Esa «Mesa de Negociación» constituye un fraude de ley a todos cuantos respetamos nuestro ordenamiento legal y jurídico, y el más grosero e inaceptable insulto a millones de catalanes convertidos en moneda de cambio, ciudadanos de segunda o tercera categoría a los que nos han arrebatado una década de nuestras vidas, amén de la energía, la templanza y la paciencia, porque… ¿Dónde está presente en esa mesa la representación de la Cataluña no nacionalista? Sencillamente no está, porque ha sido condenada por la estulticia y mala fe de unos y otros a gritar y a consumirse en silencio.
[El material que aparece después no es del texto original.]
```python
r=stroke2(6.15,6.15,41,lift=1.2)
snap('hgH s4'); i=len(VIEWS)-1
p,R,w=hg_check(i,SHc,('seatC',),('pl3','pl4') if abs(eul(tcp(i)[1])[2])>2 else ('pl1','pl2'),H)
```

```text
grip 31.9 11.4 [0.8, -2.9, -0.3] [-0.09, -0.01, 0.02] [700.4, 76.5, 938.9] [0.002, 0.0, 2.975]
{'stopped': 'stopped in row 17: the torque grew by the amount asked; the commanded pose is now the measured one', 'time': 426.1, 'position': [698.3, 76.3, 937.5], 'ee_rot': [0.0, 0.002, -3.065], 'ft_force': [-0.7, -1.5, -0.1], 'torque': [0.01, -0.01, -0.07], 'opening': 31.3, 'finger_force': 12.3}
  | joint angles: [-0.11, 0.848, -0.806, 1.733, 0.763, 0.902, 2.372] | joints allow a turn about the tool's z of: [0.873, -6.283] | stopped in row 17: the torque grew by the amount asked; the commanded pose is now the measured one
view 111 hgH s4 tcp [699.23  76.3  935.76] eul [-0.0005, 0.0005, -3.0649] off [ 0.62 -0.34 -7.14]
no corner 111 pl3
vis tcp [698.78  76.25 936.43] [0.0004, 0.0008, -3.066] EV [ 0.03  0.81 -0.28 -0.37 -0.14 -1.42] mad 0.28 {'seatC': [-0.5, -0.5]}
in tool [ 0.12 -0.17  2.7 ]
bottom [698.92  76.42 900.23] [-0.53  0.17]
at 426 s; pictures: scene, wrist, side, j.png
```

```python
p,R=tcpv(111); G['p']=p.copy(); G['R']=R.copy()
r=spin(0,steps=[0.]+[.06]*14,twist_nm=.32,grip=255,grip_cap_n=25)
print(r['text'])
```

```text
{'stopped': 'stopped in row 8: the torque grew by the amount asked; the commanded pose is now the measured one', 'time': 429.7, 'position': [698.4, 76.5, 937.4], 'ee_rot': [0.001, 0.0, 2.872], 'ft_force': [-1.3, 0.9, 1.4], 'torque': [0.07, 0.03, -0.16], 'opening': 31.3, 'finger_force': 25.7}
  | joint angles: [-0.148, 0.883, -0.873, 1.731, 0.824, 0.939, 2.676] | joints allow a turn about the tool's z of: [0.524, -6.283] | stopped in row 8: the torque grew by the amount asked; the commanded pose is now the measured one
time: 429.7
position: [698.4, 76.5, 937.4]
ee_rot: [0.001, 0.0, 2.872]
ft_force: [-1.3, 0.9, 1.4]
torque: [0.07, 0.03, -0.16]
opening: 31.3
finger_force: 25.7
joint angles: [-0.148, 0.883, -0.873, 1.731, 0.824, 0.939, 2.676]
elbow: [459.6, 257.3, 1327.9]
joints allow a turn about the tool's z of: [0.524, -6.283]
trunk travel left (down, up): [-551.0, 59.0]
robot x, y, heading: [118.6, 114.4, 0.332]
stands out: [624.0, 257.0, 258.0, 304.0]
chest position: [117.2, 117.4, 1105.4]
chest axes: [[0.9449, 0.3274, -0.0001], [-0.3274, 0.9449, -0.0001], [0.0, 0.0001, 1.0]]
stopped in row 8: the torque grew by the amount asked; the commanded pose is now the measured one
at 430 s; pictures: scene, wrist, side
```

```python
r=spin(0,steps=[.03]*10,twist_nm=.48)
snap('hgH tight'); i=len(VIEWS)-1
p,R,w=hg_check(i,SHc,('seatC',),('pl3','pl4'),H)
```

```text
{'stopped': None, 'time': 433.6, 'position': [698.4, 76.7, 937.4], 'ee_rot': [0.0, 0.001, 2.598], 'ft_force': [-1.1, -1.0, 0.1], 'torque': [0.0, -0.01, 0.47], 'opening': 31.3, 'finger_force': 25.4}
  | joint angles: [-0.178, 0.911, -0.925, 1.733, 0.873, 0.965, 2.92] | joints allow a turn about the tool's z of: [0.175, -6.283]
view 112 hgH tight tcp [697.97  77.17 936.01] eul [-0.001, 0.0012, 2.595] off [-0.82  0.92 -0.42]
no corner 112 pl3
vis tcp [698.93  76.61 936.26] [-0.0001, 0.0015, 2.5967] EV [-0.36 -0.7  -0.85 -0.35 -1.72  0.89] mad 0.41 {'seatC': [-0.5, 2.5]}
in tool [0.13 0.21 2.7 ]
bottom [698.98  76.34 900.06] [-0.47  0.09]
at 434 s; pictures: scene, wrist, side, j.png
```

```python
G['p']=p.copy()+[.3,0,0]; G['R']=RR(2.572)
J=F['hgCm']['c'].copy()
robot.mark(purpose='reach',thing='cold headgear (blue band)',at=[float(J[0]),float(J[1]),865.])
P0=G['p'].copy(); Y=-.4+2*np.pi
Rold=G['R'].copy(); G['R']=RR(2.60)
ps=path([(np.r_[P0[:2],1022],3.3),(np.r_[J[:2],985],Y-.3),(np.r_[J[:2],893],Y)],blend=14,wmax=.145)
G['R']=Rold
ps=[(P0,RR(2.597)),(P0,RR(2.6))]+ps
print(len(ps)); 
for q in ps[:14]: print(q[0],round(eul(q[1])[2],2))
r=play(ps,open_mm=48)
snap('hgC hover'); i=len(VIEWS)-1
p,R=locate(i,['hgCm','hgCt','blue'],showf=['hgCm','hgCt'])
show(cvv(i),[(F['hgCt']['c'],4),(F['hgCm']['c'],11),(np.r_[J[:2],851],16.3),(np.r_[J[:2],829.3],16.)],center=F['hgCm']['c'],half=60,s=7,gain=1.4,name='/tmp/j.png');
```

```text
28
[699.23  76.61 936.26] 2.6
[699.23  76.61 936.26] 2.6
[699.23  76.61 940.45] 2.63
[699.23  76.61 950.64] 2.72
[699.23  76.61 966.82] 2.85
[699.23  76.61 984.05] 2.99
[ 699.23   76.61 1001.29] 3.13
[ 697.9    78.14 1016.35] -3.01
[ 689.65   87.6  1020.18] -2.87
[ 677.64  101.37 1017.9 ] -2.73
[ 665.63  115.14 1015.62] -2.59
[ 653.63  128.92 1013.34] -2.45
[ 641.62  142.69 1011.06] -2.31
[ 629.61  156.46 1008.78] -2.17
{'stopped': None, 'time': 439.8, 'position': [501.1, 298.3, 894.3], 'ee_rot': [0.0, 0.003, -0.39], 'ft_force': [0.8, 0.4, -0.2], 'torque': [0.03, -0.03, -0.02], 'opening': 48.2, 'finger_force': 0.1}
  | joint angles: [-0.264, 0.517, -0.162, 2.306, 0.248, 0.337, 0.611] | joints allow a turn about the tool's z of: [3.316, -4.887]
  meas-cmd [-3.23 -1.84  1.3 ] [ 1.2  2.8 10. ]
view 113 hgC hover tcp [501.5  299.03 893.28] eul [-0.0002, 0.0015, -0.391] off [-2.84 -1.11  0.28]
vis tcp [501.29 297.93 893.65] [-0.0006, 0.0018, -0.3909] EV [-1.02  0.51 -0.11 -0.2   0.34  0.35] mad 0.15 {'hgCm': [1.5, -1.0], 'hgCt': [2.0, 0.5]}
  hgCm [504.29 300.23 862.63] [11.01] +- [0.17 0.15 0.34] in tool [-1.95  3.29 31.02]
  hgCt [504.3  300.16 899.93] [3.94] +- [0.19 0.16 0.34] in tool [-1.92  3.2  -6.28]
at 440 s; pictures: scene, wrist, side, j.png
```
Muy pronto, en pocos días, tendremos sentencia sobre la inhabilitación de Torra, lo que generará la consabida escalada de tensión, indignación y protestas entre las hordas laziplanistas. Sánchez moverá todas sus piezas a fin de complacer a los secesionistas. De hecho ya las está moviendo todas. No lo duden: el infausto Lluís Companys será exonerado, canonizado y elevado a los altares; se modificará el tipo penal de la sedición, por la vía rápida, a fin de que la próxima andanada –que llegará, tiempo al tiempo– no les salga tan cara a estos neofascistas; ya se van a tramitar los primeros indultos (así lo confirmó ayer el ministro Juan Carlos Campo) y la liberación de los «presuspulitics», e incluso, no lo descarten, se les apaciguará prometiéndoles una futura «encuesta» a nivel nacional que permita porcentualizar cuántos están a favor de mandar a la monarquía al Estoril de turno, cuántos verían con buenos ojos una república federal, y cuántos un referéndum de independencia de Cataluña y el País Vasco.

Cataluña, la democracia y la dignidad de todos los españoles es el precio que esta izquierda inmoral y miserable está dispuesta a pagar con tal de seguir aferrada al poder y al dinero, que es lo único que les importa.

Ahí lo dejo. Sean felices tanto como puedan o les permitan.